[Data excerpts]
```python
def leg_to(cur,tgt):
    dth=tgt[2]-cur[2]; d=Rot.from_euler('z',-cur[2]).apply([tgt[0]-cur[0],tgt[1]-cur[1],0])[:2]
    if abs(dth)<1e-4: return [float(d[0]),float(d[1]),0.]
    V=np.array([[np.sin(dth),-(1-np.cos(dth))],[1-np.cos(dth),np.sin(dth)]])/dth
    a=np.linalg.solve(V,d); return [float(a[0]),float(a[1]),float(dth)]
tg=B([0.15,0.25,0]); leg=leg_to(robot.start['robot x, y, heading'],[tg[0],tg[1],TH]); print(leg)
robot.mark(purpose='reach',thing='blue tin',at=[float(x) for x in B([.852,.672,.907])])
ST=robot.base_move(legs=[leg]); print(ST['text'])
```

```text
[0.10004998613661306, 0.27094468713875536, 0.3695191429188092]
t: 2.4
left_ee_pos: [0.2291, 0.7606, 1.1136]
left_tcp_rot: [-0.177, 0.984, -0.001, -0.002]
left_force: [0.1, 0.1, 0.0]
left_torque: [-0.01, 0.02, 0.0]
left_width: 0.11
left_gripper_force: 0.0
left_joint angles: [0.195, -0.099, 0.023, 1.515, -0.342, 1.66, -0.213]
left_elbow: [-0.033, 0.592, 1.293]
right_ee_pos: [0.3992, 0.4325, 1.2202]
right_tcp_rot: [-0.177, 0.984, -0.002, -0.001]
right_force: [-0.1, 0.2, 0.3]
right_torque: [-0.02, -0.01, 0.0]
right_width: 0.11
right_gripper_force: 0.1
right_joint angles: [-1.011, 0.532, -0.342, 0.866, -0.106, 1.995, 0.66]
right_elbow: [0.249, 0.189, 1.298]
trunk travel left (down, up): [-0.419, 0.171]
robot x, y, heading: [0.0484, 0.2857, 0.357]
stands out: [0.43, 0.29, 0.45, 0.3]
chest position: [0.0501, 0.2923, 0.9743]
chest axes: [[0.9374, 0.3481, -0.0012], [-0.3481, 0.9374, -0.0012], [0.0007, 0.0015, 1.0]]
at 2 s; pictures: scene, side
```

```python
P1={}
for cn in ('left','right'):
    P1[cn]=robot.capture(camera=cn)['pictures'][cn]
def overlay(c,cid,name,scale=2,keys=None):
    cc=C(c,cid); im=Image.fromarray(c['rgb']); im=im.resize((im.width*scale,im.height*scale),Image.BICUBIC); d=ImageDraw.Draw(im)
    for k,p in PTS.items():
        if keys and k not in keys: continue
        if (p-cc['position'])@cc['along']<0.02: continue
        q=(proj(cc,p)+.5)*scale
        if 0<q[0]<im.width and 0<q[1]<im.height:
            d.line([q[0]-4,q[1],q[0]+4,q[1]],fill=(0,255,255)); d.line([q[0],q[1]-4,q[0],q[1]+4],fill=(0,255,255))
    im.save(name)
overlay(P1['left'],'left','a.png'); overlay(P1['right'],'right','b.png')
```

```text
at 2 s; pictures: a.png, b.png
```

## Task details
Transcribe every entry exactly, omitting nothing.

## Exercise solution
```python
def leg_to(cur,tgt):
    dth=tgt[2]-cur[2]; d=Rot.from_euler('z',-cur[2]).apply([tgt[0]-cur[0],tgt[1]-cur[1],0])[:2]
    if abs(dth)<1e-4: return [float(d[0]),float(d[1]),0.]
    V=np.array([[np.sin(dth),-(1-np.cos(dth))],[1-np.cos(dth),np.sin(dth)]])/dth
    a=np.linalg.solve(V,d); return [float(a[0]),float(a[1]),float(dth)]
tg=B([0.15,0.25,0]); leg=leg_to(robot.start['robot x, y, heading'],[tg[0],tg[1],TH]); print(leg)
robot.mark(purpose='reach',thing='blue tin',at=[float(x) for x in B([.852,.672,.907])])
ST=robot.base_move(legs=[leg]); print(ST['text'])
```

```text
[0.10004998613661306, 0.27094468713875536, 0.3695191429188092]
t: 2.4
left_ee_pos: [0.2291, 0.7606, 1.1136]
left_tcp_rot: [-0.177, 0.984, -0.001, -0.002]
left_force: [0.1, 0.1, 0.0]
left_torque: [-0.01, 0.02, 0.0]
left_width: 0.11
left_gripper_force: 0.0
left_joint angles: [0.195, -0.099, 0.023, 1.515, -0.342, 1.66, -0.213]
left_elbow: [-0.033, 0.592, 1.293]
right_ee_pos: [0.3992, 0.4325, 1.2202]
right_tcp_rot: [-0.177, 0.984, -0.002, -0.001]
right_force: [-0.1, 0.2, 0.3]
right_torque: [-0.02, -0.01, 0.0]
right_width: 0.11
right_gripper_force: 0.1
right_joint angles: [-1.011, 0.532, -0.342, 0.866, -0.106, 1.995, 0.66]
right_elbow: [0.249, 0.189, 1.298]
trunk travel left (down, up): [-0.419, 0.171]
robot x, y, heading: [0.0484, 0.2857, 0.357]
stands out: [0.43, 0.29, 0.45, 0.3]
chest position: [0.0501, 0.2923, 0.9743]
chest axes: [[0.9374, 0.3481, -0.0012], [-0.3481, 0.9374, -0.0012], [0.0007, 0.0015, 1.0]]
at 2 s; pictures: scene, side
```

```python
P1={}
for cn in ('left','right'):
    P1[cn]=robot.capture(camera=cn)['pictures'][cn]
def overlay(c,cid,name,scale=2,keys=None):
    cc=C(c,cid); im=Image.fromarray(c['rgb']); im=im.resize((im.width*scale,im.height*scale),Image.BICUBIC); d=ImageDraw.Draw(im)
    for k,p in PTS.items():
        if keys and k not in keys: continue
        if (p-cc['position'])@cc['along']<0.02: continue
        q=(proj(cc,p)+.5)*scale
        if 0<q[0]<im.width and 0<q[1]<im.height:
            d.line([q[0]-4,q[1],q[0]+4,q[1]],fill=(0,255,255)); d.line([q[0],q[1]-4,q[0],q[1]+4],fill=(0,255,255))
    im.save(name)
overlay(P1['left'],'left','a.png'); overlay(P1['right'],'right','b.png')
```

```text
at 2 s; pictures: a.png, b.png
```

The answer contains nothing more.